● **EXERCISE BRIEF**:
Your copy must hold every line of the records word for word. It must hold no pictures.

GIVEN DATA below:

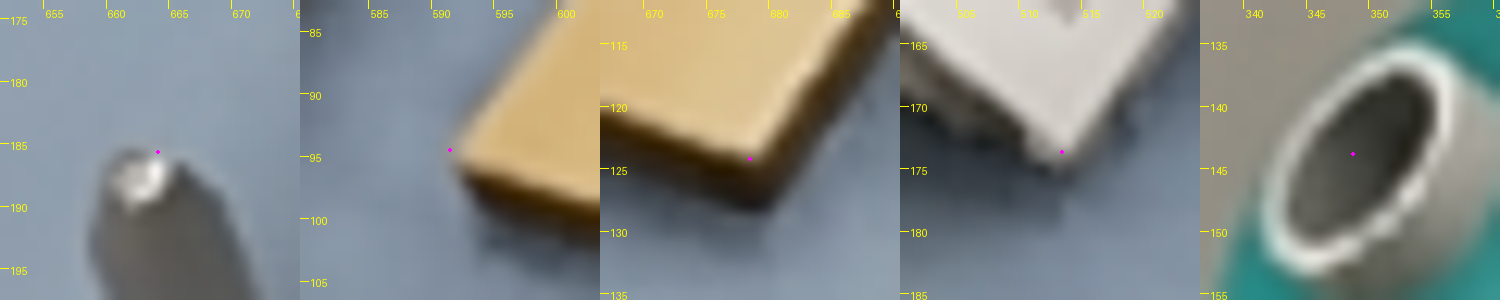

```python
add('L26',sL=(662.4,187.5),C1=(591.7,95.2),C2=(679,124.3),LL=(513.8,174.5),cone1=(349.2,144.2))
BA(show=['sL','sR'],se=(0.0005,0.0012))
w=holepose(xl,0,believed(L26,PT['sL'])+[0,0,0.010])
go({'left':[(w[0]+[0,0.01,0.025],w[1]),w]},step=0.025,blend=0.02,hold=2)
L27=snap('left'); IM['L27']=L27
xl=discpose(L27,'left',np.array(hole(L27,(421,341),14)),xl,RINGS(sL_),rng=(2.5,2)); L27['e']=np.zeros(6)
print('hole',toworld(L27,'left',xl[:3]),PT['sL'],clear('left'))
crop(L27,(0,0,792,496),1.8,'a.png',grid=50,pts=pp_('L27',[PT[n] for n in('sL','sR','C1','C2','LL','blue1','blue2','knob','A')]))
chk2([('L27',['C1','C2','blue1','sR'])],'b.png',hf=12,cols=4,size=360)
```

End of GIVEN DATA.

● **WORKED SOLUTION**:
```python
add('L26',sL=(662.4,187.5),C1=(591.7,95.2),C2=(679,124.3),LL=(513.8,174.5),cone1=(349.2,144.2))
BA(show=['sL','sR'],se=(0.0005,0.0012))
w=holepose(xl,0,believed(L26,PT['sL'])+[0,0,0.010])
go({'left':[(w[0]+[0,0.01,0.025],w[1]),w]},step=0.025,blend=0.02,hold=2)
L27=snap('left'); IM['L27']=L27
xl=discpose(L27,'left',np.array(hole(L27,(421,341),14)),xl,RINGS(sL_),rng=(2.5,2)); L27['e']=np.zeros(6)
print('hole',toworld(L27,'left',xl[:3]),PT['sL'],clear('left'))
crop(L27,(0,0,792,496),1.8,'a.png',grid=50,pts=pp_('L27',[PT[n] for n in('sL','sR','C1','C2','LL','blue1','blue2','knob','A')]))
chk2([('L27',['C1','C2','blue1','sR'])],'b.png',hf=12,cols=4,size=360)
```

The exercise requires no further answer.